Review | Thaumistry

If you choose to follow the dark hallway to investigate the odd noise, go to page 47. If you choose to read about Thaumistry: In Charm’s Way, an entertaining new text-based RPG, read on.

Longer ago than I care to divulge, I found myself in my Junior High School library, looking for something different to read. I was a very voracious reader and I had read all the Judy Blume books, the Paula Danziger books, and the Tolkien and C.S. Lewis books our little library had. When I say I was a reader, I mean it was an obsession. It was then that I spotted something new sitting on top of the card catalog cabinet — a set of thin paperbacks with bold lettering. Choose Your Own Adventure books. There were maybe ten of them altogether and I had never heard of anything remotely like them. Soon, I would be practically addicted to navigating through them, trying to get the best endings.
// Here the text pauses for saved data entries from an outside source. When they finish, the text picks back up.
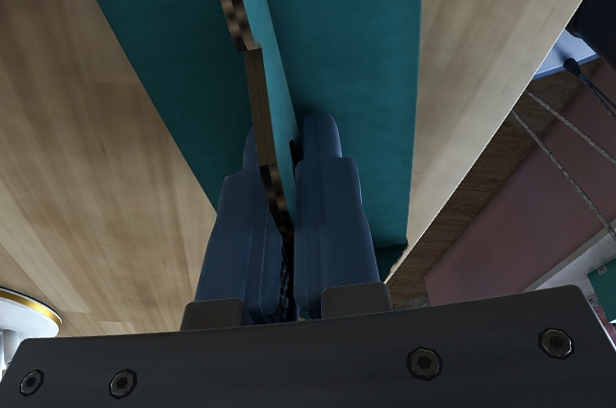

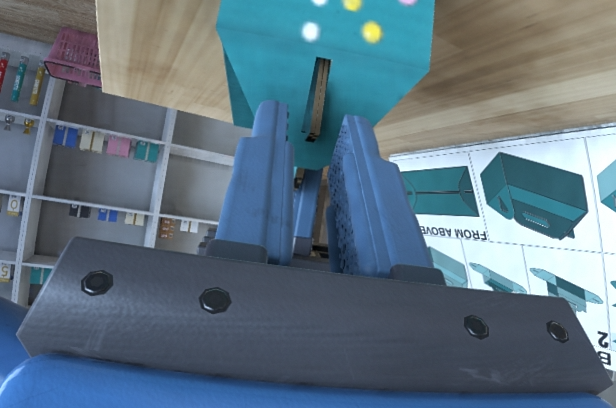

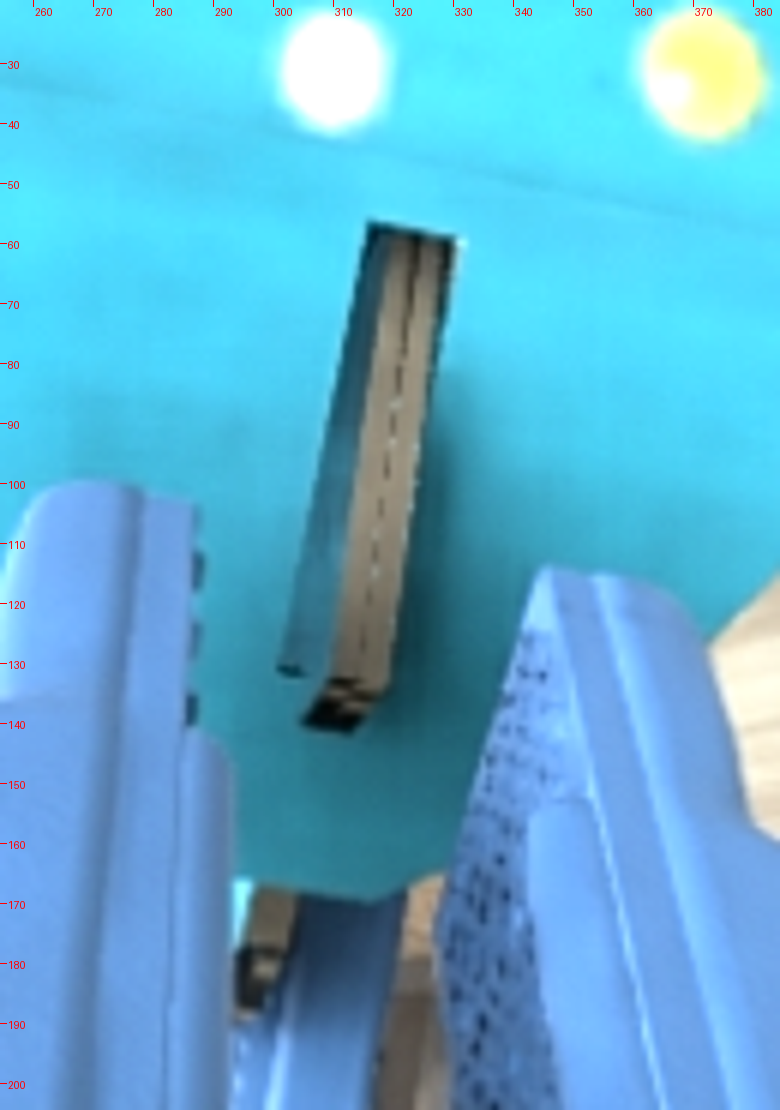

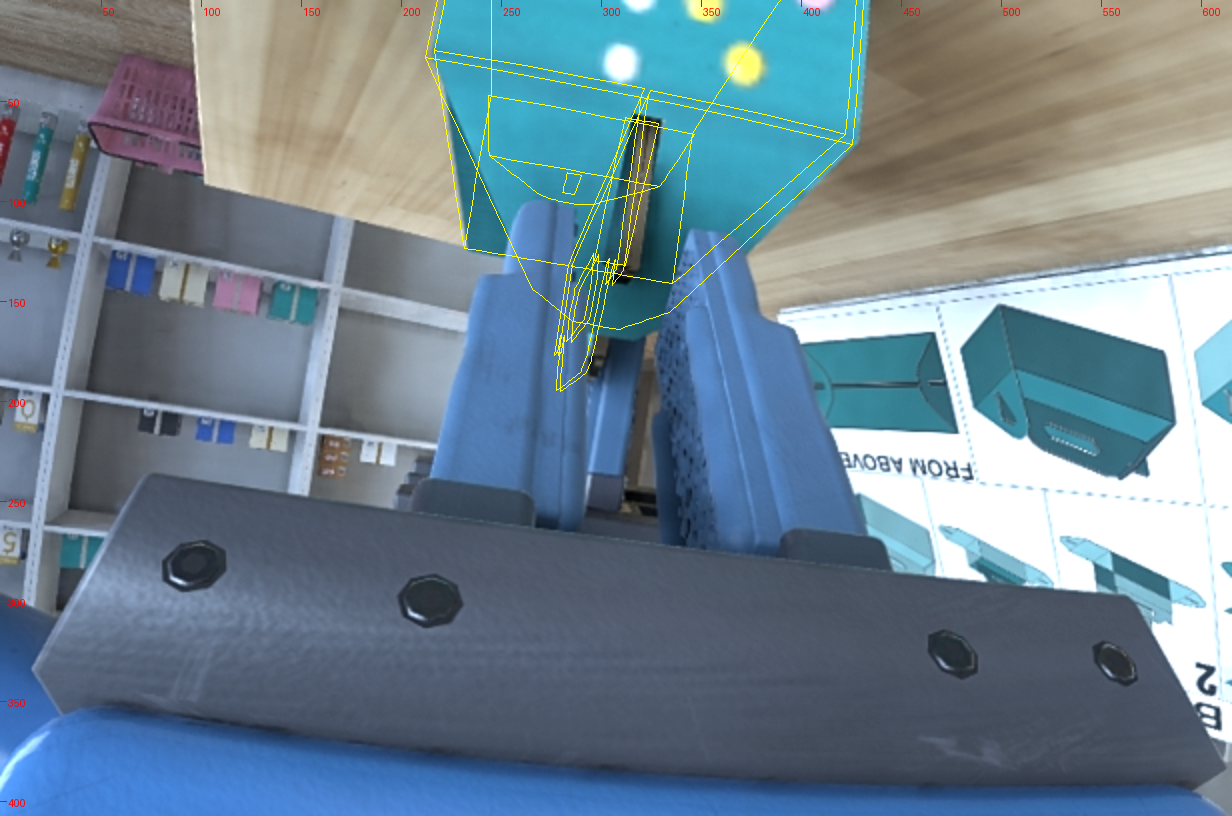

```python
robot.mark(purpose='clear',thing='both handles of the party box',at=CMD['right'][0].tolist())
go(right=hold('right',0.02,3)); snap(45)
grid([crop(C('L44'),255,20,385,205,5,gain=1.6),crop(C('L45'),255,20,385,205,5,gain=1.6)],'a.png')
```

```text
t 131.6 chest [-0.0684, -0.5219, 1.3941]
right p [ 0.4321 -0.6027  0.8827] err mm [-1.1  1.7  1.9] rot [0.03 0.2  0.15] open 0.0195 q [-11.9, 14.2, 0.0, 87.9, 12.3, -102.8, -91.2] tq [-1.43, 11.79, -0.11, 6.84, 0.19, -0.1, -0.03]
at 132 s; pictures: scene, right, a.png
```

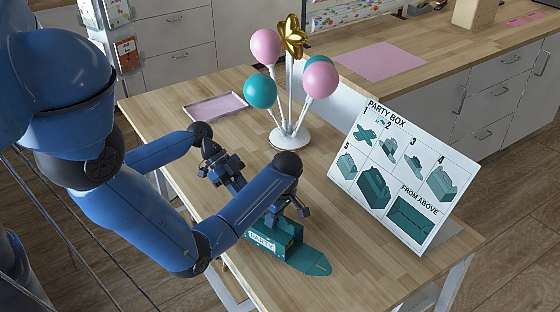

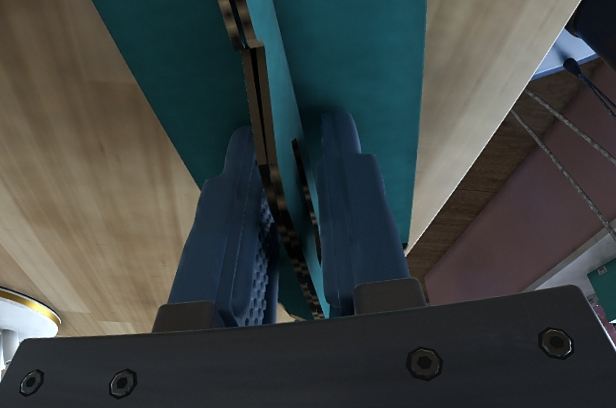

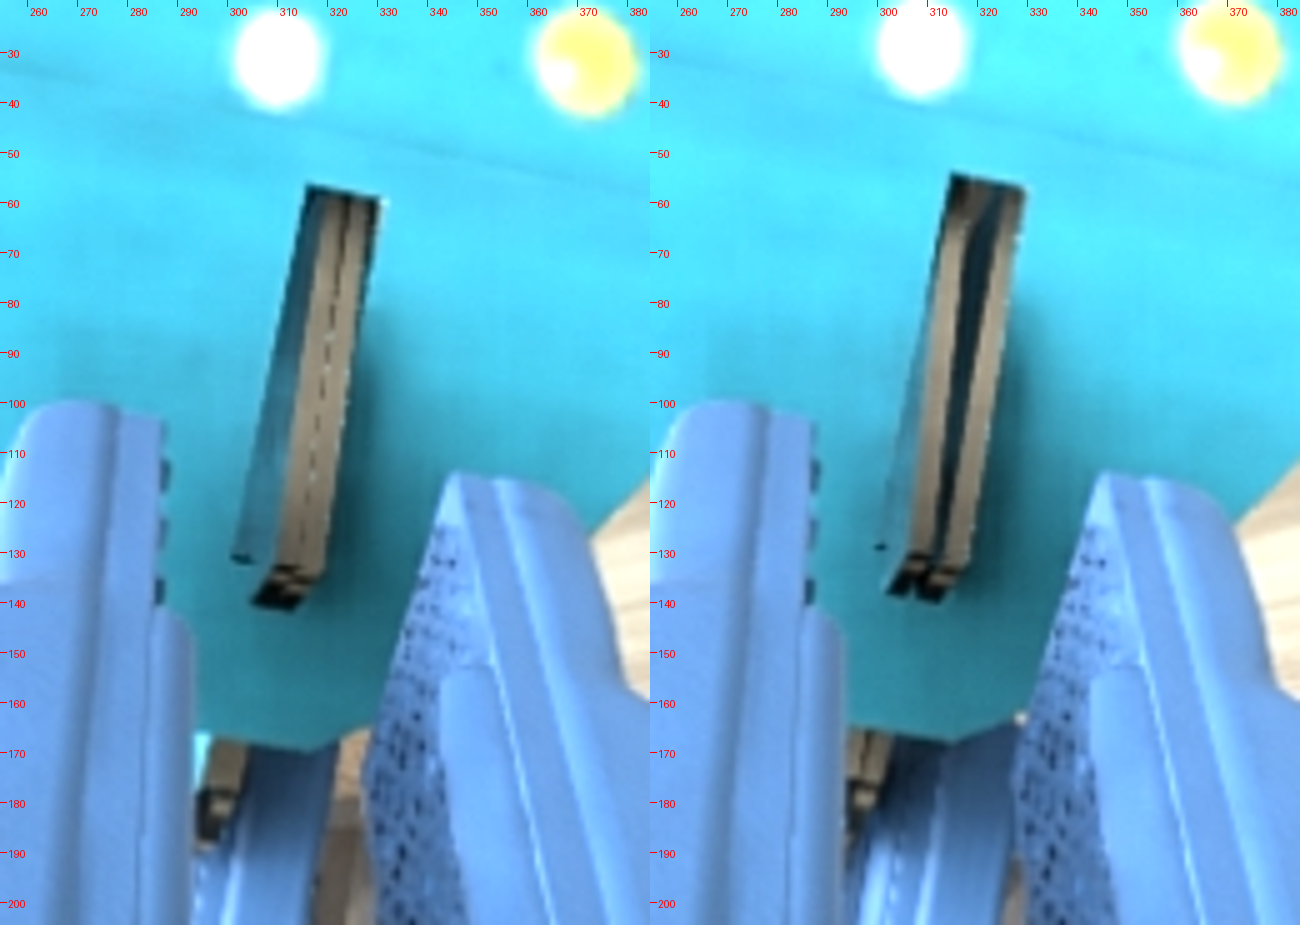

ThaumistryBooks give way to the technological age.

Later on as my hobbies expanded to include computers, AOL introduced me to Legends of Terris. It was like a giant Choose Your Own Adventure with other people! Oh how times have changed. Graphics have taken center stage and one no longer needs to imagine the deeds of their intrepid heroes and heroines played out. It is all there in front us in 4k glory. It’s a marvelous time for gamers, but sometimes, a heart yearns for the simplicity of the past.

Enter Thaumistry: In Charm’s Way. Thaumistry is a text-based adventure game from the brilliant mind of award-winning writer Bob Bates. Even if you aren’t familiar with his name immediately, you have definitely heard of his work: FrontierVille, Spider-Man 3 and Empires and Allies, to name a few.

Needless to say, I was excited to get my hands on Thaumistry and dive in. I am very happy to report that my anticipation was well rewarded with this title.

Science, magic and financial investors?

In this adventure we fill the shoes of Eric Knight, a brilliant — albeit currently uninspired — inventor. His employer has given him a last-chance deadline to get his newest invention up and ready to use. That’s bad news, because frankly things are not falling into place for him. The good news, however, is that they have sent him some fresh-faced assistants to choose from in order to speed things along. What he gets instead of a new assistant is Jack, a very quirky man who about to open Eric’s eyes to his real potential.

I don’t want to go too much further into the story because it really is full of well-written characters, strange situations and challenging puzzles. I am loathe to spoil even a second of what is in store for you. Let me just say there are magic spells, intrigue, bad guys and even an invisible dog.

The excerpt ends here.